Vingt opérations à mener à bien d'ici à 2020 ont été ciblées. Elles représentent un coût total de 132,8 millions d'euros. C'est beaucoup mais les enjeux le sont aussi. Le territoire souffre d'un taux de chômage bien plus élevé que la moyenne nationale. Les principales actions envisagées visent à réhabiliter les cités minières désormais classées à l'Unesco, à aménager le nouvel hôpital de Lens, et à intensifier la R&D autour des véhicules électriques, de la logistique et de la bio-méthanisation.

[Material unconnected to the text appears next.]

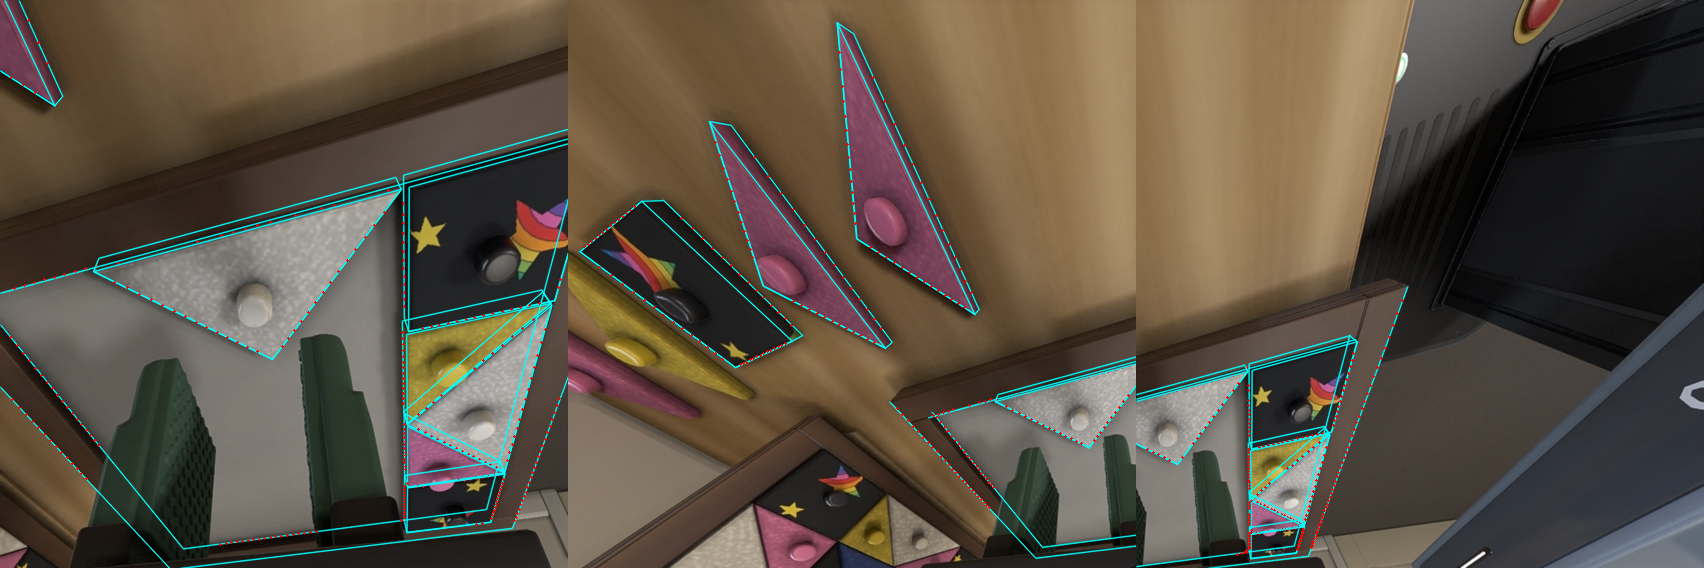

Depuis 2009, déjà plus de 700 millions d'euros d'investissements publics ont été dépensés pour la construction du musée, l'aménagement urbain connexe, la rénovation du stade Bollaert-Delelis, le centre historique "Lens' 14-18", le mémorial Notre-Dame de Lorette, la Cité des Electriciens à Bruay, le Parc des îles à Hénin-Beaumont, le campus Euralogistic et le site minier "9-9bis", à Oignies.

Fierté retrouvée des habitants

Les résultats se font sentir auprès des habitants. D'abord très sceptiques, les Lensois ont pris l'habitude le dimanche après-midi d'aller faire un tour à la Galerie du Temps ou dans le parc environnant. « On essaye même de visiter les expositions temporaires. Et j'ai vu 'Embrassez qui vous voudrez' », précise Mathieu Debas, le propriétaire du café « Chez Cathy », une petite brasserie située juste en face du musée et dont les affaires sont florissantes depuis 2012.

Dans un sondage réalisé par la Mission du Bassin Minier et Euralens, il ressort que 83,6% des habitants éprouvent un sentiment de fierté au regard du Louvre-Lens et de l'inscription du bassin minier au Patrimoine mondial de l'Unesco. Plus de la moitié de ceux ayant des jeunes dans leur famille envisagent l'avenir de ces derniers plus positivement.

Et si les mentalités changent, c'est bien que le territoire se transforme.